Today everything is much worse. There are reports on all the front pages that he is gravely ill, having been operated on for a ‘perforated ulcer’. But what does that mean? How does a man, perfectly healthy one day, suddenly have a perforated ulcer the next? Is a ‘perforated ulcer’ something people die from? Apparently, it says in the paper, if it’s bad enough, yes, they can. Or if something goes wrong, yes, they can. Yes. Except it’s impossible. I cannot imagine a universe without Rudy.
I have already been to the hospital again this morning, but now there is such a crowd out there they have barricaded the entrance and they aren’t letting anyone in. This morning I couldn’t reach the desk to discover what news there was – let alone to give them my name again. He might have asked for me.
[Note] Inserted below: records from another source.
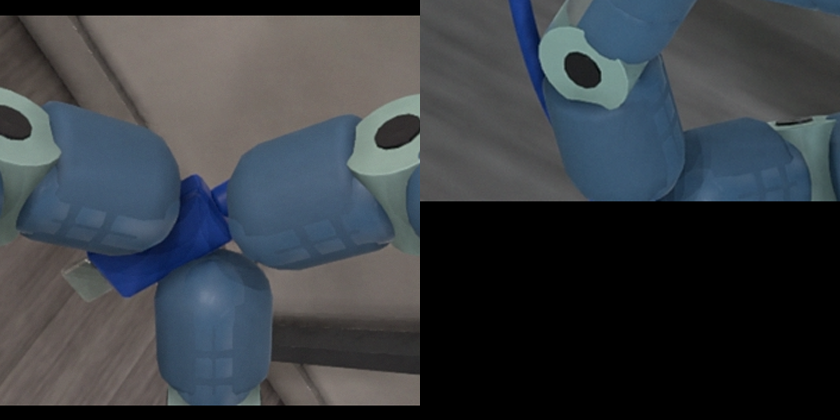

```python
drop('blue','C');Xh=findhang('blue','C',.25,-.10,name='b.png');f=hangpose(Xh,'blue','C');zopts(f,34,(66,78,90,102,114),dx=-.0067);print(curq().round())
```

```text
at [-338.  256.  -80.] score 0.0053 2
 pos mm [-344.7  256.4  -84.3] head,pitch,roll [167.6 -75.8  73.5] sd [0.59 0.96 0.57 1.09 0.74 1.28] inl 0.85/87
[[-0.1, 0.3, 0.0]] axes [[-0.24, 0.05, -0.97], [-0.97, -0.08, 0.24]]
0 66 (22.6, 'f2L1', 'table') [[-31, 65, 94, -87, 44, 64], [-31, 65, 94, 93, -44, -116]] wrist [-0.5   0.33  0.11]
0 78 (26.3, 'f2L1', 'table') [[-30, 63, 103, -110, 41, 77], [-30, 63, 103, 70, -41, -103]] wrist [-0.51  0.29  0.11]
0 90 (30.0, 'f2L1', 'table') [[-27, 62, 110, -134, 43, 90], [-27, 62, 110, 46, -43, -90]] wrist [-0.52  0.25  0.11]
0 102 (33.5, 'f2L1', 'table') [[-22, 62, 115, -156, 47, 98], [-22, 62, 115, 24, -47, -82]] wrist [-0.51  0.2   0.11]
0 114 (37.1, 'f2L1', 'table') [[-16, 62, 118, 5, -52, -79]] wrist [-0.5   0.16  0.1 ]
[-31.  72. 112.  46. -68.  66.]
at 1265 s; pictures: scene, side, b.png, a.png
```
And now I have returned to my hotel because that way at least I can telephone the hospital from the lobby. But I have tried fifty times already and the line is always busy. I have telephoned the Ambassador Hotel too. Not surprisingly, they sounded thoroughly fed up when I told them my reason for calling, and spent almost our entire conversation listing reasons why they were too busy to help – time they could easily have spent checking he hadn’t left me a message, or at least allowing me to leave a message for him.
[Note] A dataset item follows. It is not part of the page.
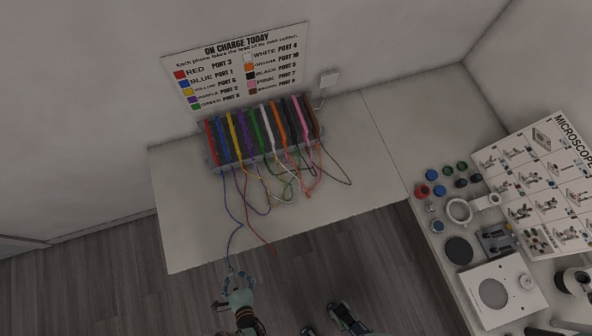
But the hotel is flooded with calls, since nobody can get through to the hospital, and now they are simply refusing to help anyone at all. God forbid Mr Charlie Chaplin should call for news of his friend. Or President Coolidge. Or me. Because we shall none of us receive it in any case. The hospital won’t answer the telephone. The Ambassador won’t even receive messages.
‘All enquiries regarding Mr Valentino should be directed to the Polyclinic Hospital on West 50th,’ the operator said, the instant I uttered his name. I got a little choked up trying to explain, which didn’t help. I could hear my voice rising, however hard I tried to stop it – because I could tell that any minute she was going to cut me off, and then it would be another half an hour or an hour before I could get through to talk to them again.